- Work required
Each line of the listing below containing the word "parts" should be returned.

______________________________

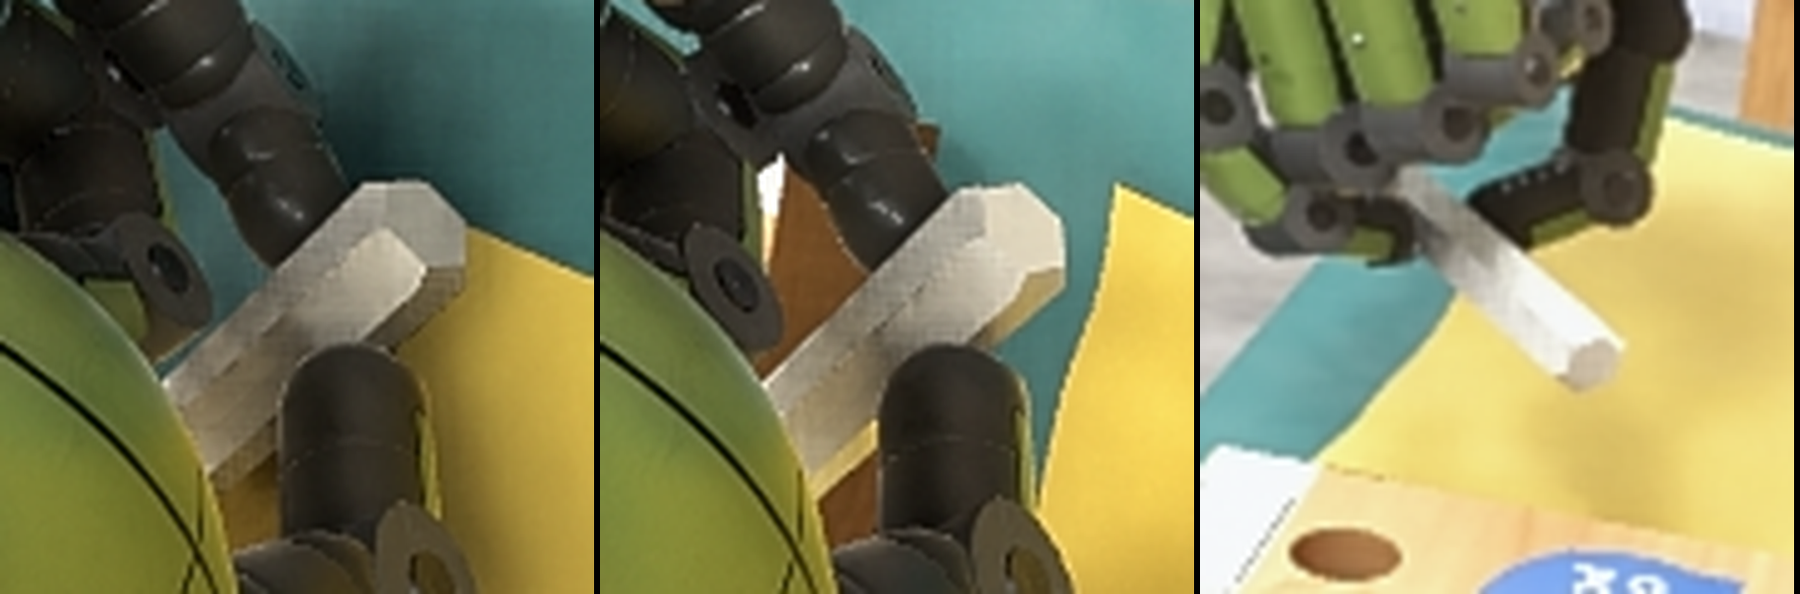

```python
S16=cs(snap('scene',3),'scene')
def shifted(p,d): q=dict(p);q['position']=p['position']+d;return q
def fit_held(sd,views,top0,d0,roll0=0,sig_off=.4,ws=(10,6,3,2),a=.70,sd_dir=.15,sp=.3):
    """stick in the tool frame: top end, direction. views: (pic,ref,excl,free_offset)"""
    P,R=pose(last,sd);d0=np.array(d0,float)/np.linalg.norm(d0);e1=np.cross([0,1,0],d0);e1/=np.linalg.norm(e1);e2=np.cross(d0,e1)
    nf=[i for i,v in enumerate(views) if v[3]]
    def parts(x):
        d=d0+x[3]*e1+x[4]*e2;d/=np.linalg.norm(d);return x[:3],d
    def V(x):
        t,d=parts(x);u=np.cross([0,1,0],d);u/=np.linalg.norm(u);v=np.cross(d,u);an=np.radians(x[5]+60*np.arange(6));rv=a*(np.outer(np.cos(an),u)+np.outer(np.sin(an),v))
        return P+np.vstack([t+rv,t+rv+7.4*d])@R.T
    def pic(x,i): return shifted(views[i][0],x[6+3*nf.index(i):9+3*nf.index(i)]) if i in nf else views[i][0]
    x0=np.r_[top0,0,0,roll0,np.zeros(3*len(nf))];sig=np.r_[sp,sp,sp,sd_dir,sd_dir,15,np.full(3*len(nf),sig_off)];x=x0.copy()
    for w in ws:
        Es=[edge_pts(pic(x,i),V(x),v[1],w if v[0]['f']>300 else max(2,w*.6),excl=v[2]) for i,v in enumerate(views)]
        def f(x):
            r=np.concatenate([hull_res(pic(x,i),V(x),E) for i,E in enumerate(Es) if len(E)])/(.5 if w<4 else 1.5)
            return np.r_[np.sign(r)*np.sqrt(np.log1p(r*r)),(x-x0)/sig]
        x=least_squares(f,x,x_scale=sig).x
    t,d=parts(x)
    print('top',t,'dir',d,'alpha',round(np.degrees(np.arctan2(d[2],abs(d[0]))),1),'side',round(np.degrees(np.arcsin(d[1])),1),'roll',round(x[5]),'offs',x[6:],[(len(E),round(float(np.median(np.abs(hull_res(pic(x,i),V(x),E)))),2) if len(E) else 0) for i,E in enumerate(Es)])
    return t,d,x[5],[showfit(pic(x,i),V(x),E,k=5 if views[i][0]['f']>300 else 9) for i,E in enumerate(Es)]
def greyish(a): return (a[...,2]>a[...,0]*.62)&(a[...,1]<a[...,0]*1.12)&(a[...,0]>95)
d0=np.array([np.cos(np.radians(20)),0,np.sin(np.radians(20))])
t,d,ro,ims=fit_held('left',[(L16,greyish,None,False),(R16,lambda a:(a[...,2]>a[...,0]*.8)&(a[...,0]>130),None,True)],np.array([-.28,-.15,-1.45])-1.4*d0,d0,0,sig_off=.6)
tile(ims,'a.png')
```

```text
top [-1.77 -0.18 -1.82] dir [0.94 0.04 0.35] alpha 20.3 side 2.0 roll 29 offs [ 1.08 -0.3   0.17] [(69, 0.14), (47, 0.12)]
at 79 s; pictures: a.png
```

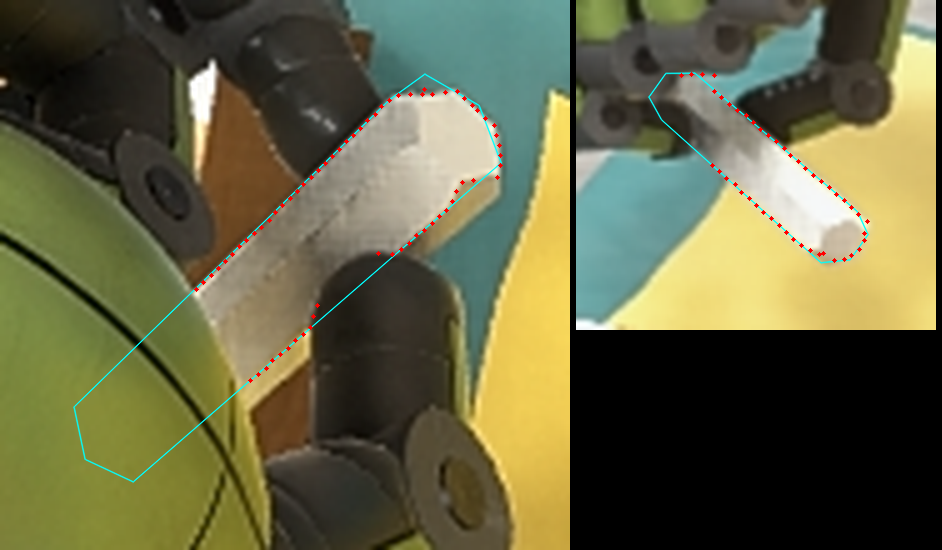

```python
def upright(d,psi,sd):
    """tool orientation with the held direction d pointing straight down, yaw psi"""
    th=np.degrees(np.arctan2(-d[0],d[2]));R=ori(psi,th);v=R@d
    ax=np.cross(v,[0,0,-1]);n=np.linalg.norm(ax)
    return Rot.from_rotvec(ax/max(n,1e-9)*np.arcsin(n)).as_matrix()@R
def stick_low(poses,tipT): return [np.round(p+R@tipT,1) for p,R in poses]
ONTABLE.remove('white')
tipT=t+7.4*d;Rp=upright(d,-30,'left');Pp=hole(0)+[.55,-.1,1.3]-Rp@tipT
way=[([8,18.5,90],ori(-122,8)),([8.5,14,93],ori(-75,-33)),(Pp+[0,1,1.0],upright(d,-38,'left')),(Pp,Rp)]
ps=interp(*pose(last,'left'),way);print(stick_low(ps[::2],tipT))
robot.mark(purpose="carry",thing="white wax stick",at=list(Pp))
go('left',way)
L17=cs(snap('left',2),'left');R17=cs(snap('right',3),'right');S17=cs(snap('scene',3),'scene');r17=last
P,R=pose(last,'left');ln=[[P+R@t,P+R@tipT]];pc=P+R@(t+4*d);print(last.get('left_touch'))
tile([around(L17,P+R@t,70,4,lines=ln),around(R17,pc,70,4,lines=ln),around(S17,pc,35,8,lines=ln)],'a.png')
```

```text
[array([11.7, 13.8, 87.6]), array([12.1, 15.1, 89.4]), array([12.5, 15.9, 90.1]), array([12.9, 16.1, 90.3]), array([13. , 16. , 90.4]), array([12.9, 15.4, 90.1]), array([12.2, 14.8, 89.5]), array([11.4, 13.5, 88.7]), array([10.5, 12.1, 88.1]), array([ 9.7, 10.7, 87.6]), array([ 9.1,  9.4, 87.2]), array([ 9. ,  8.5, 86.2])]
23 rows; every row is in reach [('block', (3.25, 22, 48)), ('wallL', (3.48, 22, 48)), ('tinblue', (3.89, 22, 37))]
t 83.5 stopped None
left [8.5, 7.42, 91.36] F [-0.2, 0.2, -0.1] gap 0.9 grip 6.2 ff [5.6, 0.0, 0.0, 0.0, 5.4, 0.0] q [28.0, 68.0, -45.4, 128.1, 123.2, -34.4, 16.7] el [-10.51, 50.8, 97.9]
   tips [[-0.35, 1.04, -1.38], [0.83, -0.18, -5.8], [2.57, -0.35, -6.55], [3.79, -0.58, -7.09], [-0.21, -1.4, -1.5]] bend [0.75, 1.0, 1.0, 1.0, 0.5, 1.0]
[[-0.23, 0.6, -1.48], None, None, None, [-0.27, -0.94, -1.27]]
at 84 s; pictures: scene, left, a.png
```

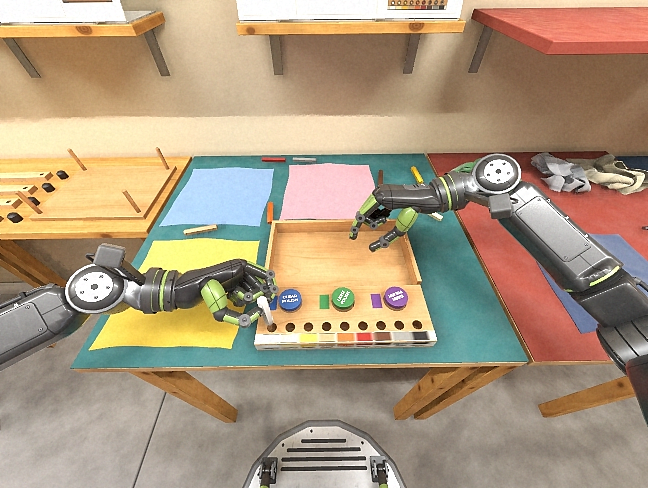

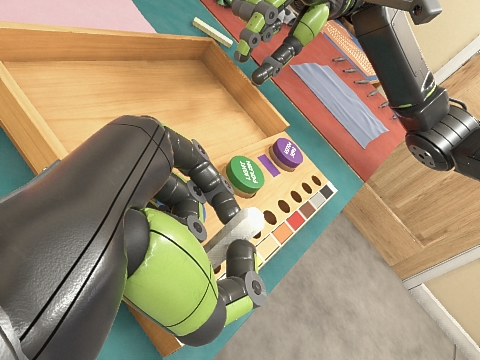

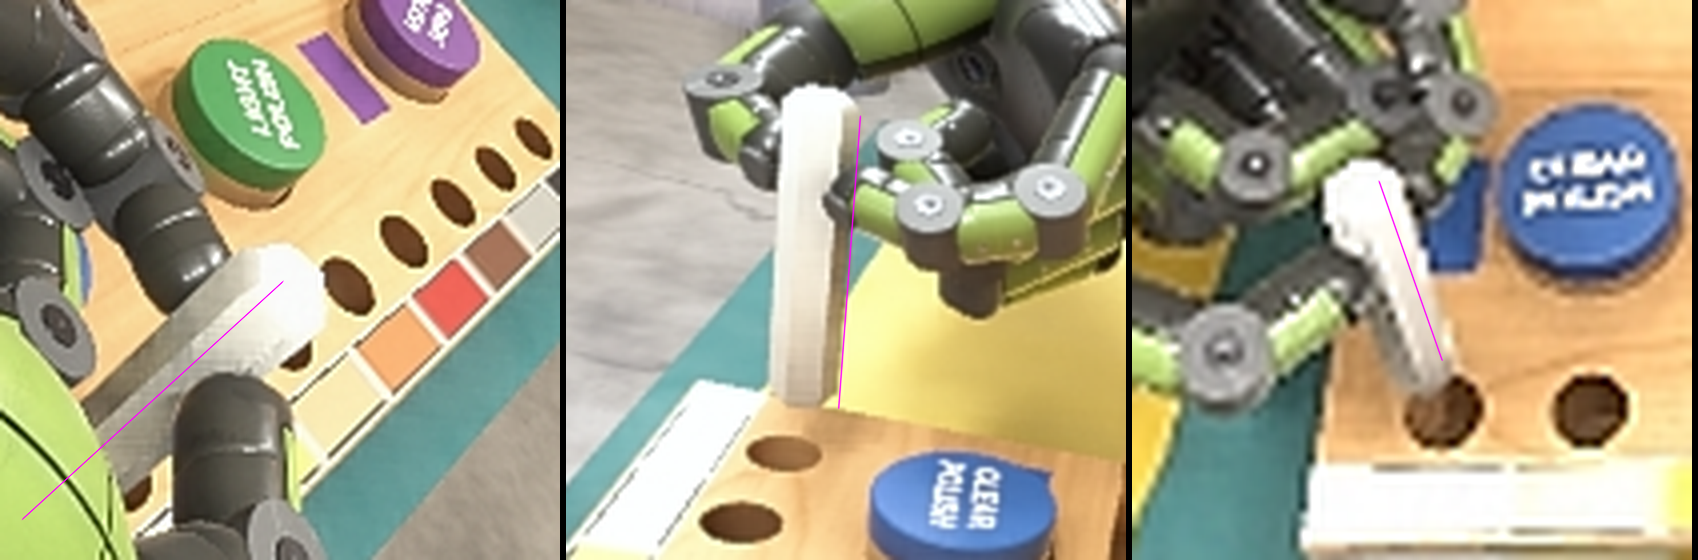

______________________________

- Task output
    def parts(x):
        t,d=parts(x);u=np.cross([0,1,0],d);u/=np.linalg.norm(u);v=np.cross(d,u);an=np.radians(x[5]+60*np.arange(6));rv=a*(np.outer(np.cos(an),u)+np.outer(np.sin(an),v))
    t,d=parts(x)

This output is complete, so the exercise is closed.